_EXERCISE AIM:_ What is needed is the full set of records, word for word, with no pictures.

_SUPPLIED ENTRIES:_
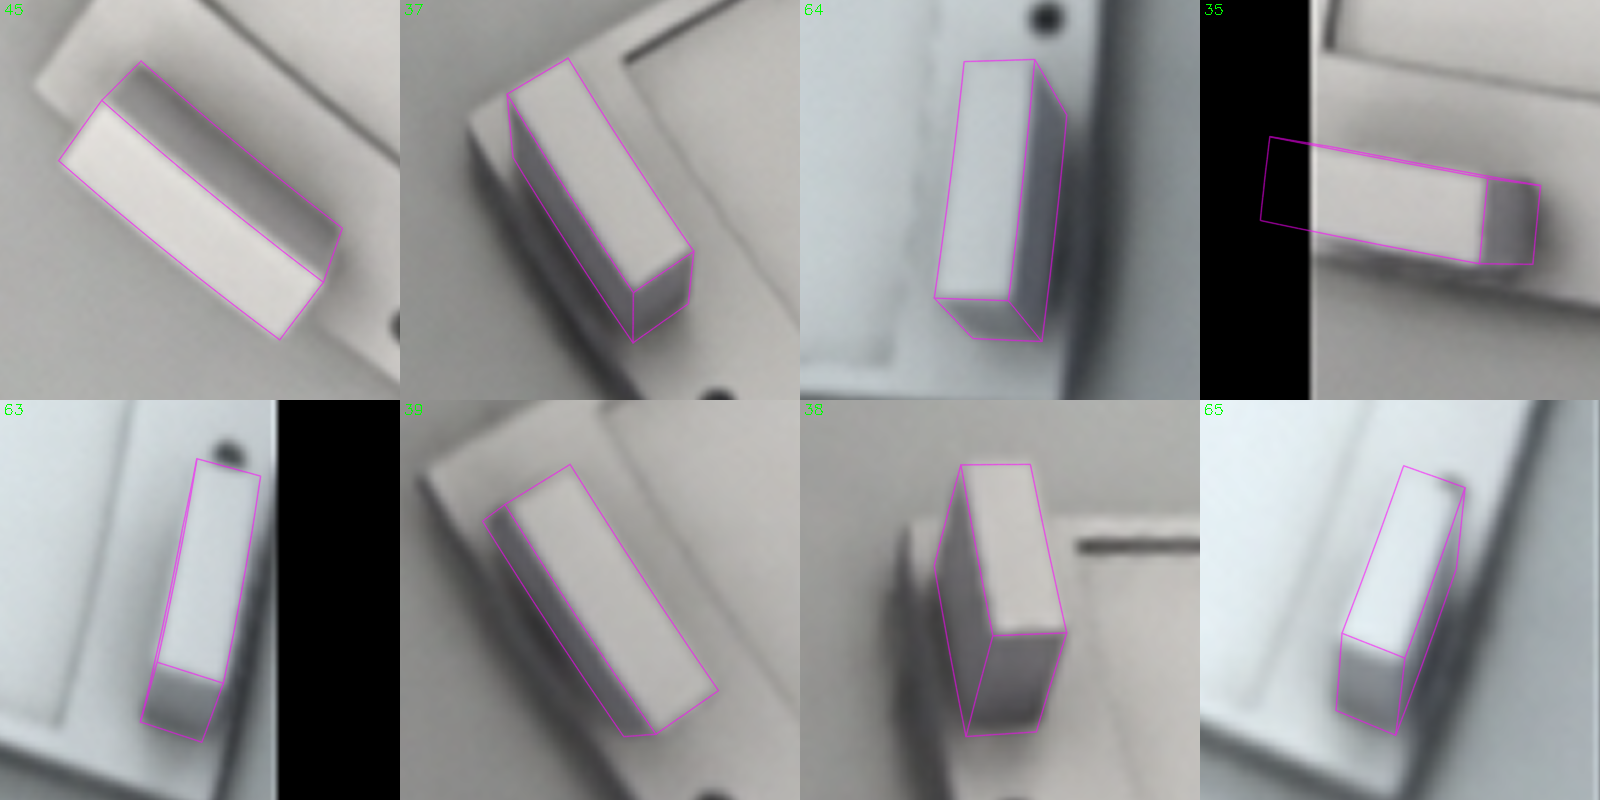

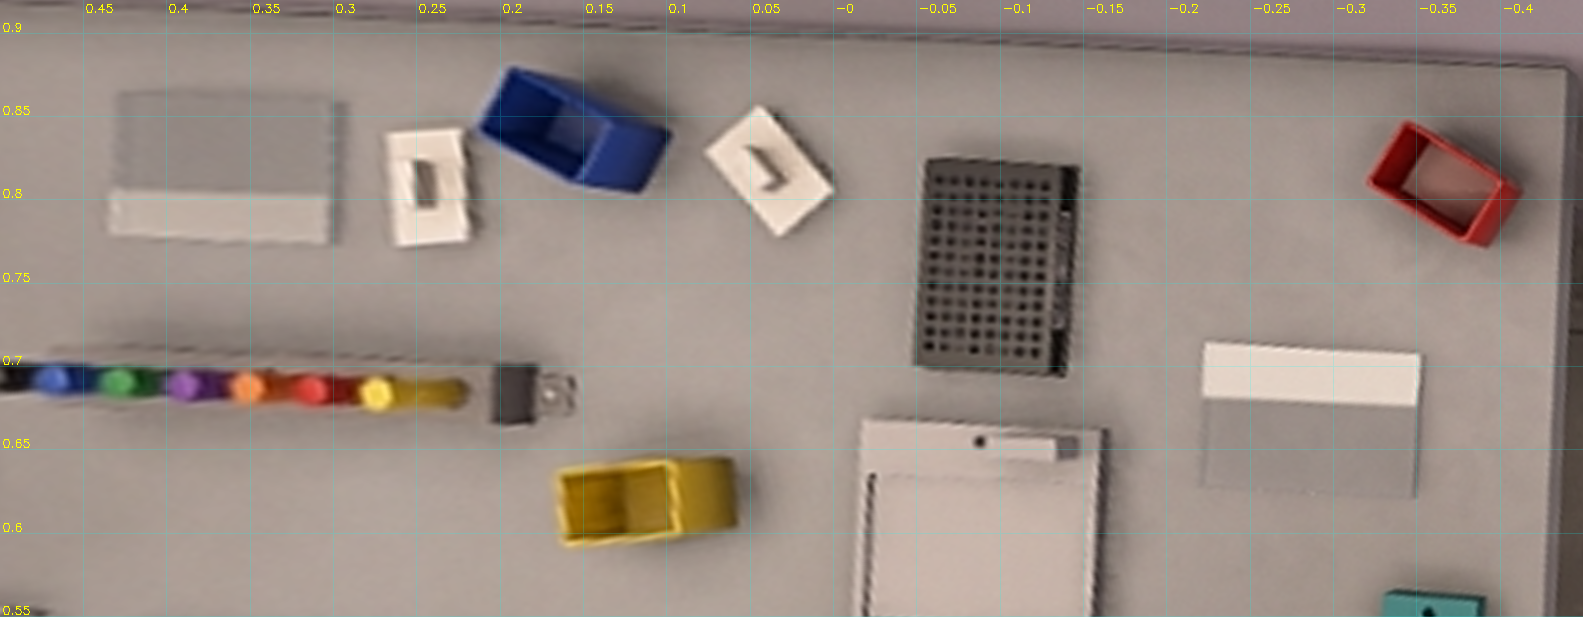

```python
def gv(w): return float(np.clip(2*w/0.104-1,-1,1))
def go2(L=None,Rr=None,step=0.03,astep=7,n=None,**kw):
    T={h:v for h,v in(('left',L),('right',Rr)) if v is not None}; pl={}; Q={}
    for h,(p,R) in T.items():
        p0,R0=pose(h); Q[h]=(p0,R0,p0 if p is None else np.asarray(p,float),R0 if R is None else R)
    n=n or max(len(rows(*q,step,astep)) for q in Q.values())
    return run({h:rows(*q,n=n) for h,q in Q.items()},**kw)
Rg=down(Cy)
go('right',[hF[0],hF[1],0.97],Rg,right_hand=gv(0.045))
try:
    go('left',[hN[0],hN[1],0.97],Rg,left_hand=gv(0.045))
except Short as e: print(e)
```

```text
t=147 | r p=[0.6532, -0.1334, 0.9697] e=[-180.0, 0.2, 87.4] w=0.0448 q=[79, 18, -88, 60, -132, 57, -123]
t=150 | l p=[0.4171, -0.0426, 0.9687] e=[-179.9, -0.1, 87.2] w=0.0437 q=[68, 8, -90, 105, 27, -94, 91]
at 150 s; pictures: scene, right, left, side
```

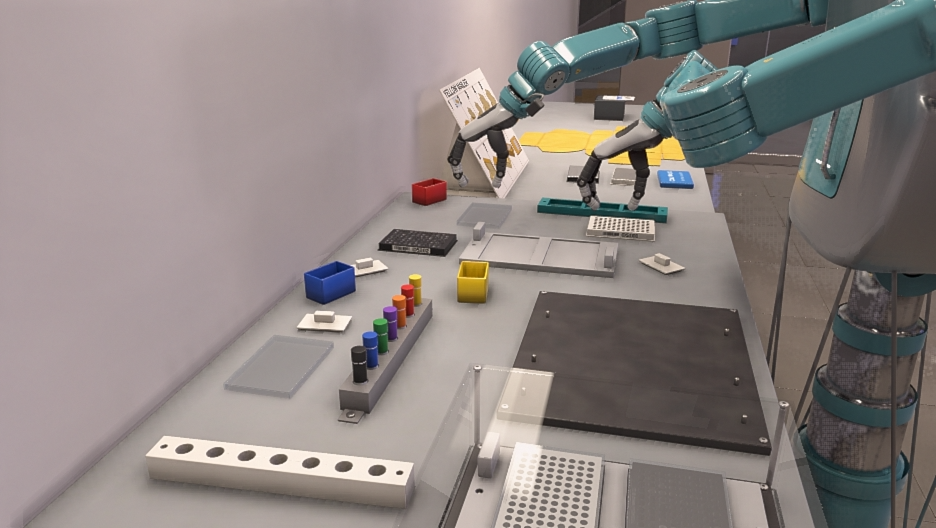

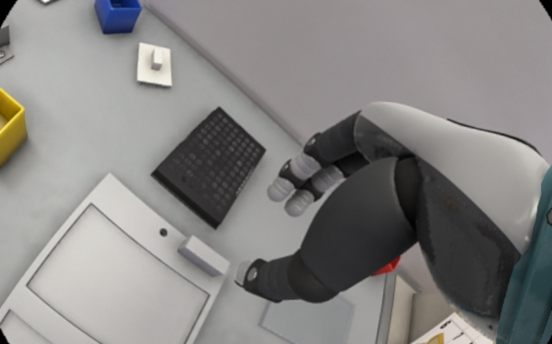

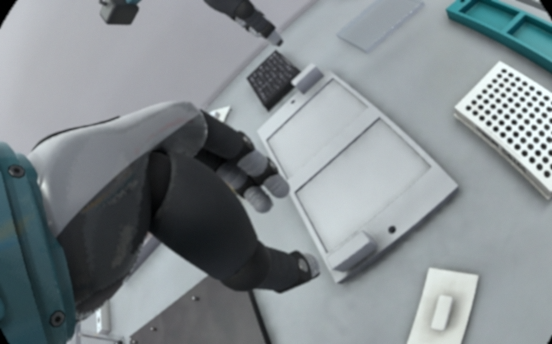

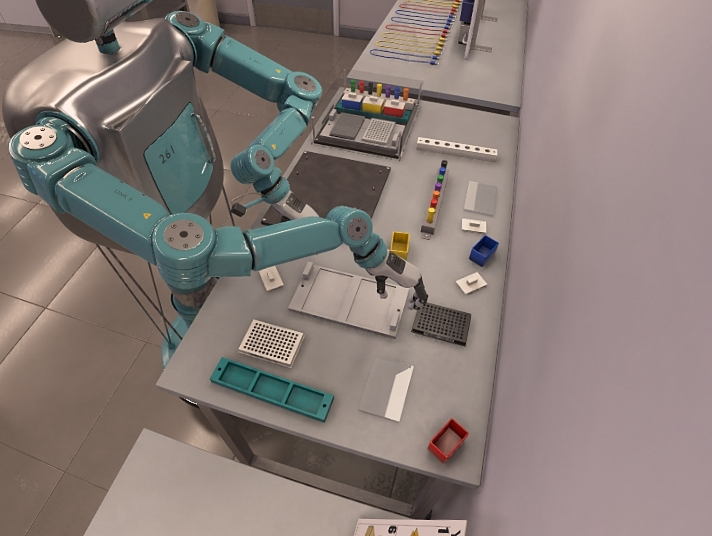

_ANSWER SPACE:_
```python
def gv(w): return float(np.clip(2*w/0.104-1,-1,1))
def go2(L=None,Rr=None,step=0.03,astep=7,n=None,**kw):
    T={h:v for h,v in(('left',L),('right',Rr)) if v is not None}; pl={}; Q={}
    for h,(p,R) in T.items():
        p0,R0=pose(h); Q[h]=(p0,R0,p0 if p is None else np.asarray(p,float),R0 if R is None else R)
    n=n or max(len(rows(*q,step,astep)) for q in Q.values())
    return run({h:rows(*q,n=n) for h,q in Q.items()},**kw)
Rg=down(Cy)
go('right',[hF[0],hF[1],0.97],Rg,right_hand=gv(0.045))
try:
    go('left',[hN[0],hN[1],0.97],Rg,left_hand=gv(0.045))
except Short as e: print(e)
```

```text
t=147 | r p=[0.6532, -0.1334, 0.9697] e=[-180.0, 0.2, 87.4] w=0.0448 q=[79, 18, -88, 60, -132, 57, -123]
t=150 | l p=[0.4171, -0.0426, 0.9687] e=[-179.9, -0.1, 87.2] w=0.0437 q=[68, 8, -90, 105, 27, -94, 91]
at 150 s; pictures: scene, right, left, side
```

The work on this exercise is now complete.